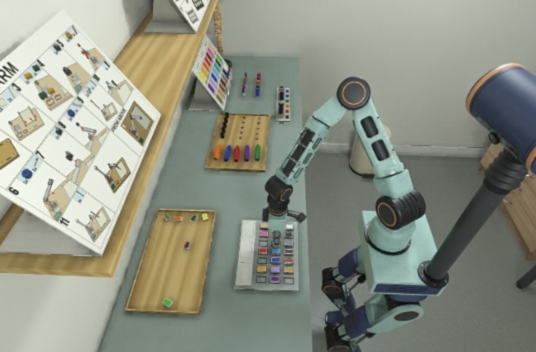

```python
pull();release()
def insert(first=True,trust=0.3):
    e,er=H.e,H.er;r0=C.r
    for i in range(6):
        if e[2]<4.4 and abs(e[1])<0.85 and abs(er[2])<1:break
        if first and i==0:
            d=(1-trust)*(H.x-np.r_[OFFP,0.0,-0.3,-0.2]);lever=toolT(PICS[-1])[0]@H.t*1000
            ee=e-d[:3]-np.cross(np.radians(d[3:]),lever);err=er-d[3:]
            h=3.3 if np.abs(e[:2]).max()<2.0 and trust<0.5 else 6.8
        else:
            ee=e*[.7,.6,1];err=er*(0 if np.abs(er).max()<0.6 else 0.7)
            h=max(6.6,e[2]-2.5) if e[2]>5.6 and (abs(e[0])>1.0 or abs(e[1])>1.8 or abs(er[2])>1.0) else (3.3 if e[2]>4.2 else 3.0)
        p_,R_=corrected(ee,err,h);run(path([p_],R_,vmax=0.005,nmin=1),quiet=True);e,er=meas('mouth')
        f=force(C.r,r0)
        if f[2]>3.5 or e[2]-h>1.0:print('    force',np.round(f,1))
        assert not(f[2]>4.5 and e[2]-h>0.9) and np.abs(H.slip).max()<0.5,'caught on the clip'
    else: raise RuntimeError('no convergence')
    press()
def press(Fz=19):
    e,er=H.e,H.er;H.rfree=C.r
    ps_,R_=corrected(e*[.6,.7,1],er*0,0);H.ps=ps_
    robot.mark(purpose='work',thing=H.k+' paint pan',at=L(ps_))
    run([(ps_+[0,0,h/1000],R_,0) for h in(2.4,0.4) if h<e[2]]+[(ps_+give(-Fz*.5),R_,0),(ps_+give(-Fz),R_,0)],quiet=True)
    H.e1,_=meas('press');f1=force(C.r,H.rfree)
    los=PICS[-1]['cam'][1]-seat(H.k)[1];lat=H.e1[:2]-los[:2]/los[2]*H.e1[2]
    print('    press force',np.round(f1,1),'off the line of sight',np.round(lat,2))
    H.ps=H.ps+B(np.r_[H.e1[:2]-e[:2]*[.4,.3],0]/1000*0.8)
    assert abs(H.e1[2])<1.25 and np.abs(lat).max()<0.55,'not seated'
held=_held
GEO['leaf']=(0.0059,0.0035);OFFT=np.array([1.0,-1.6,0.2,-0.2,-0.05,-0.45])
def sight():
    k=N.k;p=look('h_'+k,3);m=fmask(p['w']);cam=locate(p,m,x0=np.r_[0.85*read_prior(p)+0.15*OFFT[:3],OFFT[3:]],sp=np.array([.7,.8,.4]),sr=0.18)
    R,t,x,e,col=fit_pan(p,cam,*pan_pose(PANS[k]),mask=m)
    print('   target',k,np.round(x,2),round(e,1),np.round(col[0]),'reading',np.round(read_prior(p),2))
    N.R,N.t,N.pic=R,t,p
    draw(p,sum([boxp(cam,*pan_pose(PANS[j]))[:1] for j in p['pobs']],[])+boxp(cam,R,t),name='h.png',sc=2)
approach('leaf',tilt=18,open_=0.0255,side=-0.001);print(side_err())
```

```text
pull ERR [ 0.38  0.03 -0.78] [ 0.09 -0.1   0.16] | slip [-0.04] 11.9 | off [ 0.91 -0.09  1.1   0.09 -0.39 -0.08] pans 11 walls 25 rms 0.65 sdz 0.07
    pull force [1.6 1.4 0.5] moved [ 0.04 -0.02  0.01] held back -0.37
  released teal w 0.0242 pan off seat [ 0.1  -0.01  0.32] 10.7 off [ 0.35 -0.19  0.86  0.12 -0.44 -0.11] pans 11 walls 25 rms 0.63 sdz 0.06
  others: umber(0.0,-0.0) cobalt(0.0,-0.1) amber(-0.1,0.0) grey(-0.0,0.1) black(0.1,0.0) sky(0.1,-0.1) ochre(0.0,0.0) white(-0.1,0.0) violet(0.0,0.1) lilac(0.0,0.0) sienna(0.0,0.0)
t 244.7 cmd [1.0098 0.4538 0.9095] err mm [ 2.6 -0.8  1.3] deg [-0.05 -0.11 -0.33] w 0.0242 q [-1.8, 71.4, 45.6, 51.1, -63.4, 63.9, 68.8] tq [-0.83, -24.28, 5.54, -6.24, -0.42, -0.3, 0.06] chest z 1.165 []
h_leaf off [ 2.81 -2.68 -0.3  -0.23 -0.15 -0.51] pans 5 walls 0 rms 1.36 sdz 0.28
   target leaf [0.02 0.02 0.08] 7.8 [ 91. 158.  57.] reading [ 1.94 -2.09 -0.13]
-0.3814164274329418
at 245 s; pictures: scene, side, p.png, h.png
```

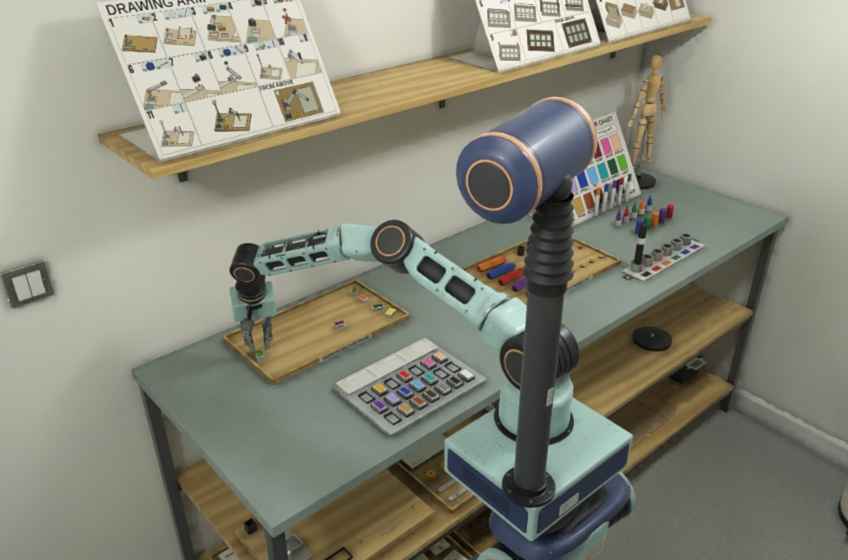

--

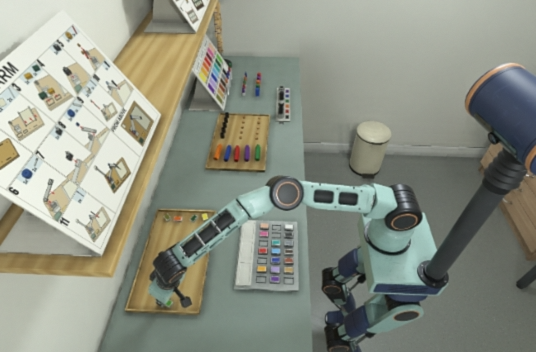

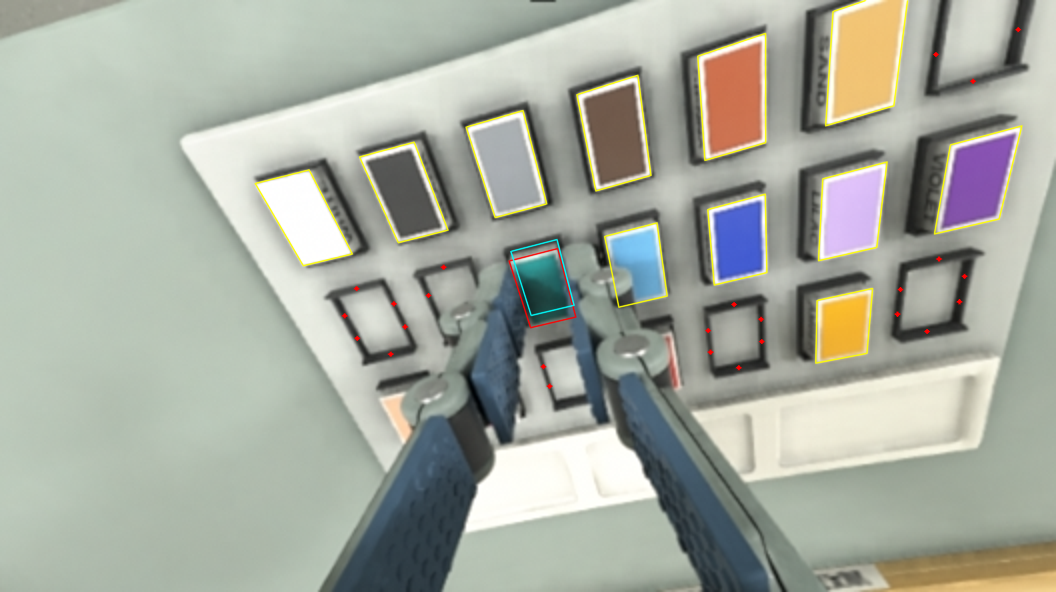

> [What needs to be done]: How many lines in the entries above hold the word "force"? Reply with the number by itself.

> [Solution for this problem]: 5